According to a recent white paper issued by the Institute of Medicine entitled “Dying in America,” a curious feature of American life today is that members of minority groups, particularly African Americans, are significantly more likely than the general population to receive aggressive treatments at the end of life, such as mechanical ventilation, tube feeding, and cardiopulmonary resuscitation. Evidently, managing to avoid such overtreatment has become yet another matter of racial or class privilege.
Underscoring that conclusion is another landmark study cited by Gawande. It compared a large group of late-stage lung cancer patients, half of whom received only palliative care to relieve their pain and maximize their comfort, and half of whom continued with the usual cancer treatments. Those receiving palliative care not only enjoyed higher quality of life, they actually lived 25 percent longer. “In other words,” Gawande notes, “our decision-making in medicine has failed so spectacularly that we have reached the point of actively inflicting harm on patients rather than confronting the subject of mortality.”
Yet Gawande by no means puts all the blame on doctors; he also has much to say about patients, and also, notably, about their loved ones, who often wind up making matters worse by failing to come to grips with end-of-life realities. In one passage I found particularly chilling, he tells of a young man dying of cancer who opted for continuing chemotherapy because his father could not accept that he was terminally ill. “His father had shown him reports of cures on the Internet. He confided how badly his father was taking the news. No patient wants to cause his family pain.” According to one oncologist Gawande interviewed, about two-thirds of patients are willing to undergo therapies they don’t want if that is what their loved ones want.

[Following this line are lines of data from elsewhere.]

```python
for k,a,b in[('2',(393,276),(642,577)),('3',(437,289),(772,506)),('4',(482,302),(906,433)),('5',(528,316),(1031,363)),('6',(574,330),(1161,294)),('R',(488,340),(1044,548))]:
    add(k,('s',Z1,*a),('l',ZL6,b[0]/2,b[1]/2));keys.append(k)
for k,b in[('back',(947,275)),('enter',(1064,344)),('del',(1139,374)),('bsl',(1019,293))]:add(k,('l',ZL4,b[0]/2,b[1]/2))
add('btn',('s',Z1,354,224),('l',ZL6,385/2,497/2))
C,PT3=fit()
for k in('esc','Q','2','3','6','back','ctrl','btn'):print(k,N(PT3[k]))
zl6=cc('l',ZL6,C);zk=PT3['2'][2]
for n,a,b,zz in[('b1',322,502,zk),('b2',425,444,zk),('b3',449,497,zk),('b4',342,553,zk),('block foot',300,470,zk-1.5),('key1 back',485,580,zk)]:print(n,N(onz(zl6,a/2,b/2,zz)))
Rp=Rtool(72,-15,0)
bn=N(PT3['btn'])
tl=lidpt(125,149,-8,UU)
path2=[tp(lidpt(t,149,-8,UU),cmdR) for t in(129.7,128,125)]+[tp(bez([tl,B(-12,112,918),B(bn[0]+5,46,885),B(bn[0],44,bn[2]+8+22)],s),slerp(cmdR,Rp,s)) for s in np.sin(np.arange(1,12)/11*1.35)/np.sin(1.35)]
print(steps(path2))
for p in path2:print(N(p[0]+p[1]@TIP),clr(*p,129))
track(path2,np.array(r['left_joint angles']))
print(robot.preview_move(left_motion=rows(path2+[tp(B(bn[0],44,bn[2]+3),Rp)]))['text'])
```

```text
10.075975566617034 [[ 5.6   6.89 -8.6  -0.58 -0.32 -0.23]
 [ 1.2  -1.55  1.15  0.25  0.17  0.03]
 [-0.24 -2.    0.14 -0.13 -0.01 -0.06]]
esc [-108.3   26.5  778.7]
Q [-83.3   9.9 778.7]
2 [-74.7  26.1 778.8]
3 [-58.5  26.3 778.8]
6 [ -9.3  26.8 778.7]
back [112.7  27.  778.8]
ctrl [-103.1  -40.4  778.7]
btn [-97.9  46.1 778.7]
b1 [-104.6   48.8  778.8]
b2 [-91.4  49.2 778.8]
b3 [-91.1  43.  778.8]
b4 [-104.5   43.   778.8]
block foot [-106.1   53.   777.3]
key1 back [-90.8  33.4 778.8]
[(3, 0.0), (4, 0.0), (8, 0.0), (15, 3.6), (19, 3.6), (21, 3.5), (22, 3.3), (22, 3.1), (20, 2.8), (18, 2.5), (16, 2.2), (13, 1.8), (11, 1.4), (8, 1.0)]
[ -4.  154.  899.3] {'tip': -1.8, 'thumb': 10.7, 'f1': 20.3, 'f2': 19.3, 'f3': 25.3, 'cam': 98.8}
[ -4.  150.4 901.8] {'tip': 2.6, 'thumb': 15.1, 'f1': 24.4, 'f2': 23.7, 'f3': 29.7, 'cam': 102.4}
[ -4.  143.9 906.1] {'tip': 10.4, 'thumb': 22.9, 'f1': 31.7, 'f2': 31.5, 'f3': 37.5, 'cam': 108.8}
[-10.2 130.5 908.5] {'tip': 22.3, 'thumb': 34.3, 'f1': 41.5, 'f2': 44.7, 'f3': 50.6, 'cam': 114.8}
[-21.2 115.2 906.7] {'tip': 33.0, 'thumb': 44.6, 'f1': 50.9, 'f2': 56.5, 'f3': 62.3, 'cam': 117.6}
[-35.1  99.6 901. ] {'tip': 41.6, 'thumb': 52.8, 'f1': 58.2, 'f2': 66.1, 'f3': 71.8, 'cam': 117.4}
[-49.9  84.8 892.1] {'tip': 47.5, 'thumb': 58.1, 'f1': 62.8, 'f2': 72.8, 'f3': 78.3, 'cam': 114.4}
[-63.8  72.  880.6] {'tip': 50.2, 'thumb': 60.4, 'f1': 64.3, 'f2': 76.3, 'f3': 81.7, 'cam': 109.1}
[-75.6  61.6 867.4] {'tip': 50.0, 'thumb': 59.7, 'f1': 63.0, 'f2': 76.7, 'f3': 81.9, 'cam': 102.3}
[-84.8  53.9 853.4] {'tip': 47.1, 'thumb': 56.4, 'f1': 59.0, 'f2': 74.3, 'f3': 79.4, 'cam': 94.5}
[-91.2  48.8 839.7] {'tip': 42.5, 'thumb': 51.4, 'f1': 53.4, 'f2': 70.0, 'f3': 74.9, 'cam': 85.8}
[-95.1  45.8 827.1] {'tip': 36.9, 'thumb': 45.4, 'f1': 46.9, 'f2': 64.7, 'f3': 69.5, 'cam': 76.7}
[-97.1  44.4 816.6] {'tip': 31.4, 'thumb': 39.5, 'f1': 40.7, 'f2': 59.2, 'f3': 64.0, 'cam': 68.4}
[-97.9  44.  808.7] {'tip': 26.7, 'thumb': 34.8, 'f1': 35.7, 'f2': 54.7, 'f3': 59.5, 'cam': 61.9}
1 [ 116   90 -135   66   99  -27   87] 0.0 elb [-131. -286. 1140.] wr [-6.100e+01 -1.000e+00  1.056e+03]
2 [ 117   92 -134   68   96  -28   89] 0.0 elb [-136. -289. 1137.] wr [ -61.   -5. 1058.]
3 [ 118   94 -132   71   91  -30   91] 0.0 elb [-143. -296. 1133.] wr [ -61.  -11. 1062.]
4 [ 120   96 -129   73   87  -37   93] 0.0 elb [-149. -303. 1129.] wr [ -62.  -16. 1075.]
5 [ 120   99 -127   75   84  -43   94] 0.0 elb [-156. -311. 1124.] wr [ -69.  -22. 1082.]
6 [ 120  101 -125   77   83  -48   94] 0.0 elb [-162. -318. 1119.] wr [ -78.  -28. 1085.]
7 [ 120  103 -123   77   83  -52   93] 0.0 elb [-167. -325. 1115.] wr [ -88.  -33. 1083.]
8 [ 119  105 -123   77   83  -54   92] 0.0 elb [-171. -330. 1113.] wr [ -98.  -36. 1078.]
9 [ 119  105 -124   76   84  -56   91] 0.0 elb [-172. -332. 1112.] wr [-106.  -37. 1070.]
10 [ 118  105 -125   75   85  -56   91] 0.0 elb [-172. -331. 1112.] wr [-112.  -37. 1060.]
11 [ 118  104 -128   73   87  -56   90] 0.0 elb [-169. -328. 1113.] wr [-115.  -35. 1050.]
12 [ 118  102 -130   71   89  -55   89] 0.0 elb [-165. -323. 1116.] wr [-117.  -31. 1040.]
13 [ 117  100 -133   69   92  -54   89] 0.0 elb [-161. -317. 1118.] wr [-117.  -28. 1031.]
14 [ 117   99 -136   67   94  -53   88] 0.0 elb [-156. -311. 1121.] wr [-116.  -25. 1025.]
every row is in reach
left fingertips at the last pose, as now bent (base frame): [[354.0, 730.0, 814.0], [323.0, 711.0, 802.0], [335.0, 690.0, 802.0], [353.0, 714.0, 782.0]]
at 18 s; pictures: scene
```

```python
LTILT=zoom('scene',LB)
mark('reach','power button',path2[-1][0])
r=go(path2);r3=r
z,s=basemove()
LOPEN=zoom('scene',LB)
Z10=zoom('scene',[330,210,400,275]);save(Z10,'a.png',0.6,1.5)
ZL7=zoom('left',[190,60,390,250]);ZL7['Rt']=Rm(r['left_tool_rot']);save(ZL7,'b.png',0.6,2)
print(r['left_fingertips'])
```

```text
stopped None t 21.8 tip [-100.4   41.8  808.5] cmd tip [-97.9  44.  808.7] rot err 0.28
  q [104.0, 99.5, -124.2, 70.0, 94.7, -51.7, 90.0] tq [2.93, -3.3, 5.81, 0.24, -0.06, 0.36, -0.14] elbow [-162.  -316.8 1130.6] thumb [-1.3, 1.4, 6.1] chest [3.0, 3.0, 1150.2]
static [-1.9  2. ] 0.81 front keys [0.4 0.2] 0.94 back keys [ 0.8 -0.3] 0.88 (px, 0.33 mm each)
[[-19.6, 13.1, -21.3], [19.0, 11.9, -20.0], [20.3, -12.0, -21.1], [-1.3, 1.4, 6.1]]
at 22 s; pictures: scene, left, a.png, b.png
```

One of the major contributions of this book is that Gawande manages to reframe end-of-life issues outside the normal, puerile terms of debate. He does not concentrate on the financial costs of heroic, high-tech treatments that only marginally extend life expectancy, though those costs are extensive. Nor does he engage directly with those calling for, or decrying, various forms of “rationing.” Rather, Gawande quite rightly shows how for the vast majority of us the real issue is entirely different: just how—in the face of a health care delivery system acculturated to and profiting from the overtreatment of its sickest, most vulnerable patients—do we and our loved ones get through to the end of life while avoiding painful, expensive, futile care we don’t want.
There remain deeper issues with which he barely grapples, such as how to distinguish coherently in all cases between suicide and a right to decline treatments that might keep us alive but with an unacceptable loss of what makes life worth living. But Gawande makes clear that we cannot use the difficulty of those discussions as an excuse for continuing to avoid dealing with a subject that increasingly threatens not only our individual lives and the lives of those we hold most dear, but the quality of American life as a whole.